C’était le 1er décembre 2015. Ubisoft lançait alors Rainbow Six Siege. Deux ans plus tard, son FPS compétitif voit sans cesse sa popularité croitre pour le plus grand bonheur des joueurs et de la compagnie française.

On l’oublie souvent mais avant Siege, la licence Rainbow Six a connu une longue traversée du désert. Après deux épisodes sous-titrés Vegas (2006, 2008), Ubisoft a tenté quelque chose de nouveau, de plus ambitieux. Ce projet avait un nom: Rainbow Six Patriots. Il avait même un trailer, diffusé lors des Video Games Awards en décembre 2011. Il s’agissait d’un jeu principalement solo avec une grosse mise en scène et un système de choix. Le géant français a finalement préféré abandonner ce jeu. Cela ne signifie pas pour autant qu’il a mis de côté la licence. Au contraire, Ubisoft a embrayé sur un jeu multijoueur, quitte à rompre avec son passé.

Lors de l’E3 2014, Rainbow Six Siege est officialisé. La vidéo est pipeauté à 200%, mais ce n’est pas grave. Le grand public découvre un jeu de tir en 5 contre 5, des combats très rapprochés et un environnement destructible. Ce titre tactique plus ou moins réaliste va petit à petit se transformer en l’ambassadeur des jeux-service et faire d’Ubisoft l’un des rois du FPS multi. C’était important pour le Français car après tout, dans ce domaine, il pêchait. Les Far Cry ont ainsi du succès pour leur solo, mais qui se souvient de leur mode multi?

Rainbow Six Siege constitue une belle histoire pour Ubisoft. Ce FPS célèbre aujourd’hui son deuxième anniversaire et il est plus en forme que jamais. Au dernier recensement, on comptait plus de 25 millions de joueurs. Quitte à se répéter, ce nombre ne correspond pas aux ventes de Rainbow Six Siege. Il représente uniquement le nombre de personnes ayant joué au moins une fois à ce FPS multi, que ce soit en l’ayant acheté ou bien en participant à un week-end gratuit. Le système de mesure le plus important reste le MAU, voire DAU, qui renseigne sur le nombre de joueurs actifs par mois ou au quotidien. En février dernier, Ubisoft évoquait plus d’un million de joueur par jour sur Rainbow Six Siege.

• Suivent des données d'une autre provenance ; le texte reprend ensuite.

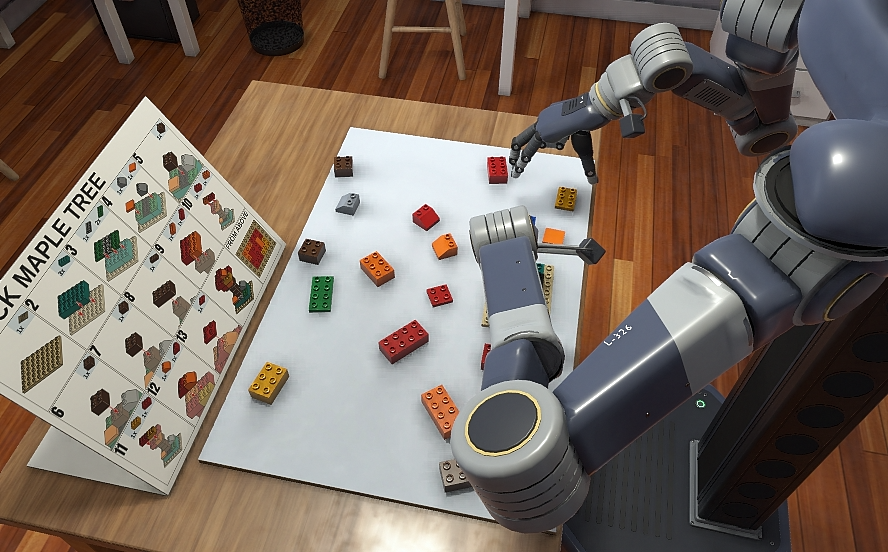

Ces données sont impressionnantes et résultent des efforts d’Ubisoft pour garder un jeu vivant. Les patchs se succèdent, les nouveaux contenus aussi. Ce deuxième anniversaire coïncide d’ailleurs avec la prochaine arrivée de l’Opération White Noise. Cette mise à jour gratuite ajoutera dès le mardi 5 décembre une map et 3 agents. A cette date, Dokkaebi, Zofia et Vigil seront directement débloqués pour tous les possesseurs du Season Pass de l’an 2 de Rainbow Six Siege. Ceux qui n’ont pas craqué pourront dès le 12 décembre acquérir ces opérateurs inédits contre des points de renommées, une monnaie virtuelle acquise à la fin de chaque partie.

Il est intéressant de voir que Rainbow Six Siege continue encore de recevoir des compliments après sa sortie et qu’il a su éviter les polémiques. Pourtant, à y regarder de plus près, il n’est pas si différent d’autres jeux parfois pointés du doigt. Il ne possède ainsi aucun mode solo —mis à part des missions d’entrainement peu intéressantes— et n’est donc qu’un jeu multi vendu plein tarif. On note aussi que de base, tous les agents sont bloqués. Pour avoir accès à chacun d’eux, il faut dépenser ces points de renommées.

Une boutique en ligne est également présente et vend par exemple des boosters, histoire de gagner davantage de points à la fin des matchs. Cela rappelle ce que font les Free-To-Play. Il en va de même pour l’introduction tardives des loot boxes, pardon, des packs alpha qui contiennent un skin aléatoire. On en gagne parfois à la fin d’un match ou bien on peut directement en acheter.

Plusieurs éléments rappellent le cas Battlefront 2. Cela dit, Rainbow Six n’est pas Star Wars. Ce n’est pas une licence aussi grand public et populaire. L’accès à l’ensemble des agents de base est aussi plutôt rapide. Quant aux packs alpha, ils n’ont strictement aucun impact sur le gameplay. Ces skins sont par définition uniquement cosmétiques; au pire, ils ruinent l’immersion des joueurs.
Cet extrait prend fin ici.